Transplantation tolerance

Affiliations
Review

Transplantation tolerance

Emma M Salisbury et al. Pediatr Nephrol. 2014 Dec.

Abstract

Although transplantation has been a standard medical practice for decades, marked morbidity from the use of immunosuppressive drugs and poor long-term graft survival remain important limitations in the field. Since the first solid organ transplant between the Herrick twins in 1954, transplantation immunology has sought to move away from harmful, broad-spectrum immunosuppressive regimens that carry with them the long-term risk of potentially life-threatening opportunistic infections, cardiovascular disease, and malignancy, as well as graft toxicity and loss, towards tolerogenic strategies that promote long-term graft survival.

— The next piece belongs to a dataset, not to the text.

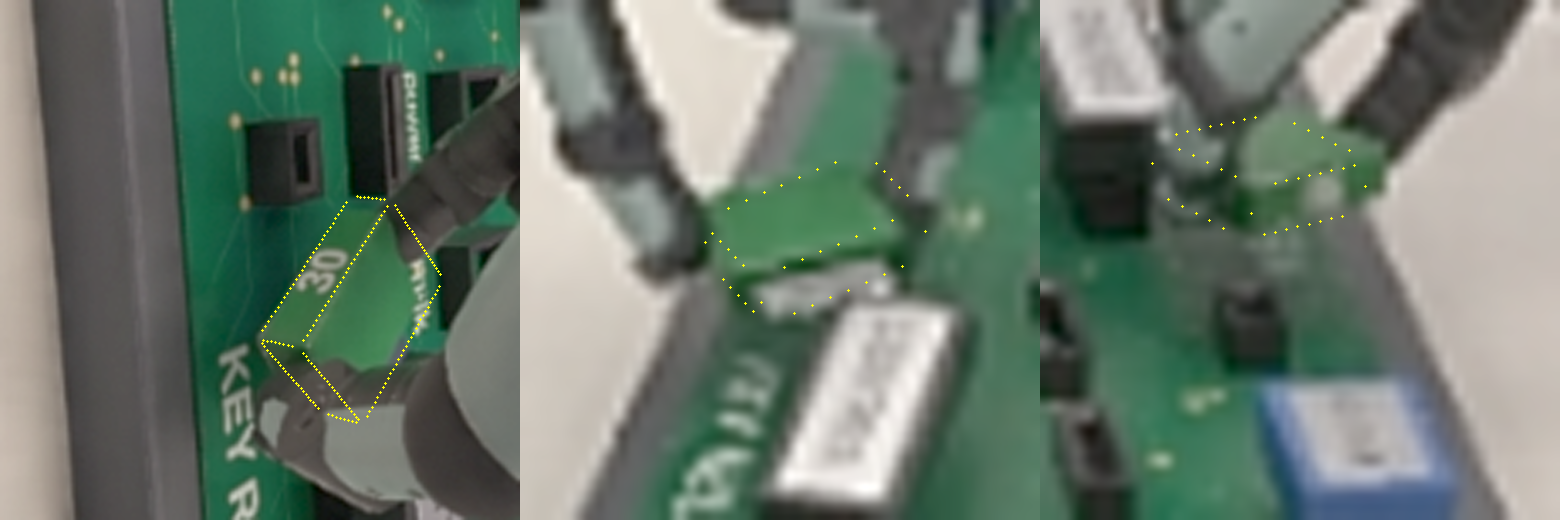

Reports of "transplant tolerance" in kidney and liver allograft recipients whose immunosuppressive drugs were discontinued for medical or non-compliant reasons, together with results from experimental models of transplantation, provide the proof-of-principle that achieving tolerance in organ transplantation is fundamentally possible. However, translating the reconstitution of immune tolerance into the clinical setting is a daunting challenge fraught with the complexities of multiple interacting mechanisms overlaid on a background of variation in disease. In this article, we explore the basic science underlying mechanisms of tolerance and review the latest clinical advances in the quest for transplantation tolerance.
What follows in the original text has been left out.